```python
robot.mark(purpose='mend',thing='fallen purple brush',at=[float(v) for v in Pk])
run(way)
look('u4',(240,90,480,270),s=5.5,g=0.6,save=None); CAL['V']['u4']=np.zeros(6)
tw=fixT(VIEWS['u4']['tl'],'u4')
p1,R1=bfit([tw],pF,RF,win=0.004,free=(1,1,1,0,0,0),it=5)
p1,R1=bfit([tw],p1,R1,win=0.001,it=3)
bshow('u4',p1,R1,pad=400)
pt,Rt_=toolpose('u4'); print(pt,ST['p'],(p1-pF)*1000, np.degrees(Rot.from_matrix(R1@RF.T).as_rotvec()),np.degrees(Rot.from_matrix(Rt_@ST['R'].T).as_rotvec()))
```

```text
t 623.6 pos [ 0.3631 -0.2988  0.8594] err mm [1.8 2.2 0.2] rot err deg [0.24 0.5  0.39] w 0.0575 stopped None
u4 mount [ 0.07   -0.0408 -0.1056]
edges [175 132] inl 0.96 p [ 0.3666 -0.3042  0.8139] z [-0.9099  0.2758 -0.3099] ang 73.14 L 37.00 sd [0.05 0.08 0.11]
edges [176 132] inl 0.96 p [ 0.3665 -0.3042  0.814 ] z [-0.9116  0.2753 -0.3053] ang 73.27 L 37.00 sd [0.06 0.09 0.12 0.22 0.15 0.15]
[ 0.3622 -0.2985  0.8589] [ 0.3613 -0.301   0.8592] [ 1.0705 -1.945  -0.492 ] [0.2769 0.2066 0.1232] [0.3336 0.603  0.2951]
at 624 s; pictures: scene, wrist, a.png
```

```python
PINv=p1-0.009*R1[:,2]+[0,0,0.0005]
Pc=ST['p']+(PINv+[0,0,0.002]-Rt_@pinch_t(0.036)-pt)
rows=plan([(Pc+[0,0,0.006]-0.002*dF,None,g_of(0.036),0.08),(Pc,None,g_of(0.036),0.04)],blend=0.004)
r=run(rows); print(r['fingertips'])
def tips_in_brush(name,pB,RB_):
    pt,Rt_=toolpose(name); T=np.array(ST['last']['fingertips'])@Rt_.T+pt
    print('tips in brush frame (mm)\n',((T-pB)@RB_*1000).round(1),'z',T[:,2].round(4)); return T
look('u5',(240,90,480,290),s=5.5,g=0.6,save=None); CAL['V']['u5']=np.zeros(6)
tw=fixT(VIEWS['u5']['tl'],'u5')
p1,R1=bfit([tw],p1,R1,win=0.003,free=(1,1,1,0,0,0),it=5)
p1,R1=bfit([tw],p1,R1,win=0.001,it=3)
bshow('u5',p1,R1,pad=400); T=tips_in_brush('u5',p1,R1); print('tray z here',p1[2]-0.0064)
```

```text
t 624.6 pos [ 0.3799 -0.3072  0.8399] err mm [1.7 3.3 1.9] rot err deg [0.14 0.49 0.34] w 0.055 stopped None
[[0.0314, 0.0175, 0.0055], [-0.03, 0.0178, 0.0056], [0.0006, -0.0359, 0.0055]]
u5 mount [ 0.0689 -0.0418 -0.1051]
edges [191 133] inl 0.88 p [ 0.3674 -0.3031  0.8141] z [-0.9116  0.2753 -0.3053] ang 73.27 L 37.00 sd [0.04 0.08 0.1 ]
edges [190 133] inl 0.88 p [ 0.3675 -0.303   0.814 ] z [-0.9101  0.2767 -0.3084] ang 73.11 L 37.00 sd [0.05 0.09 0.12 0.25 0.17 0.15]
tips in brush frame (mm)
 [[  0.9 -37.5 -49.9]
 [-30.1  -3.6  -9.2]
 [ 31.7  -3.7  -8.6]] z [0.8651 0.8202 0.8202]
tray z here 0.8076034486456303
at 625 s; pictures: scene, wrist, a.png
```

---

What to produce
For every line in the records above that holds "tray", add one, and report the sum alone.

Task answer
2